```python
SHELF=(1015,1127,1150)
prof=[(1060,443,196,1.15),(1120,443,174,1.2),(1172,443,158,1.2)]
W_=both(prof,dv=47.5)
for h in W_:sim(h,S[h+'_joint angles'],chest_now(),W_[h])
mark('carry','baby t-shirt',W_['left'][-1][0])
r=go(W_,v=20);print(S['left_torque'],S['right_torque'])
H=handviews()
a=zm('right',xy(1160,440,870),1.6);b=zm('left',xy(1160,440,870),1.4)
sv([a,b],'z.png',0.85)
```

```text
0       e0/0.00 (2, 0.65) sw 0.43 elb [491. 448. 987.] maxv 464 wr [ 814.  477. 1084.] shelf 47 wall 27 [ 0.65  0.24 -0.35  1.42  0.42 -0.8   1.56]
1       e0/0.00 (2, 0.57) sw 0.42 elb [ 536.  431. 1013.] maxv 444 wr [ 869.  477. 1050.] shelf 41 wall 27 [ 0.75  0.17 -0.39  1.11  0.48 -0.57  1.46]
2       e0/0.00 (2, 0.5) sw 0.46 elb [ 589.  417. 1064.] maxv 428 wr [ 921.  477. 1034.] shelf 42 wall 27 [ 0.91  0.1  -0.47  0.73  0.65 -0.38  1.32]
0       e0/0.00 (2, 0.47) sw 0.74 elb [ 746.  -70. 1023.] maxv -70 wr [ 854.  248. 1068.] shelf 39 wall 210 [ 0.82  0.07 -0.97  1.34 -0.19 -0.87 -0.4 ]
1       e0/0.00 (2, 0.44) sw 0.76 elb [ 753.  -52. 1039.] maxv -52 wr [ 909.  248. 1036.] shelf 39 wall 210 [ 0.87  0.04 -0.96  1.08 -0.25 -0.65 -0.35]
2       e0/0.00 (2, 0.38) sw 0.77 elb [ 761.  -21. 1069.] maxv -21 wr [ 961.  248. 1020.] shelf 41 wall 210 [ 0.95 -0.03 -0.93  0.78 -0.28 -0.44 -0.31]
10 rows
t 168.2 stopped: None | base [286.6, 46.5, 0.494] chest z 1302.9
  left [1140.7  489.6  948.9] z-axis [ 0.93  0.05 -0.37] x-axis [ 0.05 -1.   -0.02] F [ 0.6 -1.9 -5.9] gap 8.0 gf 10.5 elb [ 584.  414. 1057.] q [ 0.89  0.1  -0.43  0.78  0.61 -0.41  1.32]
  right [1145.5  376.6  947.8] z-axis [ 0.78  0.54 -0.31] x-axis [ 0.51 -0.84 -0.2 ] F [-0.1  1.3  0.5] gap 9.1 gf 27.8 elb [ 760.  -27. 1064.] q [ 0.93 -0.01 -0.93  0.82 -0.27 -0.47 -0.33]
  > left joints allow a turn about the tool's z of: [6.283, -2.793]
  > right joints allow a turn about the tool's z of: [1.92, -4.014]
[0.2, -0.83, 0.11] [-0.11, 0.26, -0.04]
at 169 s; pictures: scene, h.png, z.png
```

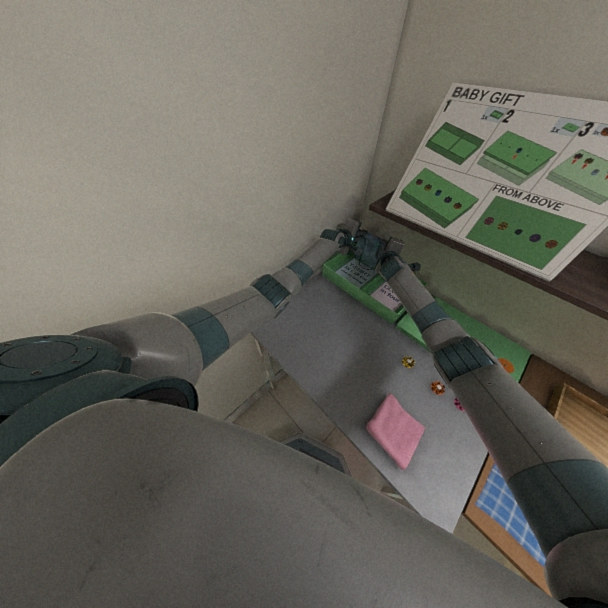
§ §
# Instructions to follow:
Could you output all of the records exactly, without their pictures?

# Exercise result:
```python
SHELF=(1015,1127,1150)
prof=[(1060,443,196,1.15),(1120,443,174,1.2),(1172,443,158,1.2)]
W_=both(prof,dv=47.5)
for h in W_:sim(h,S[h+'_joint angles'],chest_now(),W_[h])
mark('carry','baby t-shirt',W_['left'][-1][0])
r=go(W_,v=20);print(S['left_torque'],S['right_torque'])
H=handviews()
a=zm('right',xy(1160,440,870),1.6);b=zm('left',xy(1160,440,870),1.4)
sv([a,b],'z.png',0.85)
```

```text
0       e0/0.00 (2, 0.65) sw 0.43 elb [491. 448. 987.] maxv 464 wr [ 814.  477. 1084.] shelf 47 wall 27 [ 0.65  0.24 -0.35  1.42  0.42 -0.8   1.56]
1       e0/0.00 (2, 0.57) sw 0.42 elb [ 536.  431. 1013.] maxv 444 wr [ 869.  477. 1050.] shelf 41 wall 27 [ 0.75  0.17 -0.39  1.11  0.48 -0.57  1.46]
2       e0/0.00 (2, 0.5) sw 0.46 elb [ 589.  417. 1064.] maxv 428 wr [ 921.  477. 1034.] shelf 42 wall 27 [ 0.91  0.1  -0.47  0.73  0.65 -0.38  1.32]
0       e0/0.00 (2, 0.47) sw 0.74 elb [ 746.  -70. 1023.] maxv -70 wr [ 854.  248. 1068.] shelf 39 wall 210 [ 0.82  0.07 -0.97  1.34 -0.19 -0.87 -0.4 ]
1       e0/0.00 (2, 0.44) sw 0.76 elb [ 753.  -52. 1039.] maxv -52 wr [ 909.  248. 1036.] shelf 39 wall 210 [ 0.87  0.04 -0.96  1.08 -0.25 -0.65 -0.35]
2       e0/0.00 (2, 0.38) sw 0.77 elb [ 761.  -21. 1069.] maxv -21 wr [ 961.  248. 1020.] shelf 41 wall 210 [ 0.95 -0.03 -0.93  0.78 -0.28 -0.44 -0.31]
10 rows
t 168.2 stopped: None | base [286.6, 46.5, 0.494] chest z 1302.9
  left [1140.7  489.6  948.9] z-axis [ 0.93  0.05 -0.37] x-axis [ 0.05 -1.   -0.02] F [ 0.6 -1.9 -5.9] gap 8.0 gf 10.5 elb [ 584.  414. 1057.] q [ 0.89  0.1  -0.43  0.78  0.61 -0.41  1.32]
  right [1145.5  376.6  947.8] z-axis [ 0.78  0.54 -0.31] x-axis [ 0.51 -0.84 -0.2 ] F [-0.1  1.3  0.5] gap 9.1 gf 27.8 elb [ 760.  -27. 1064.] q [ 0.93 -0.01 -0.93  0.82 -0.27 -0.47 -0.33]
  > left joints allow a turn about the tool's z of: [6.283, -2.793]
  > right joints allow a turn about the tool's z of: [1.92, -4.014]
[0.2, -0.83, 0.11] [-0.11, 0.26, -0.04]
at 169 s; pictures: scene, h.png, z.png
```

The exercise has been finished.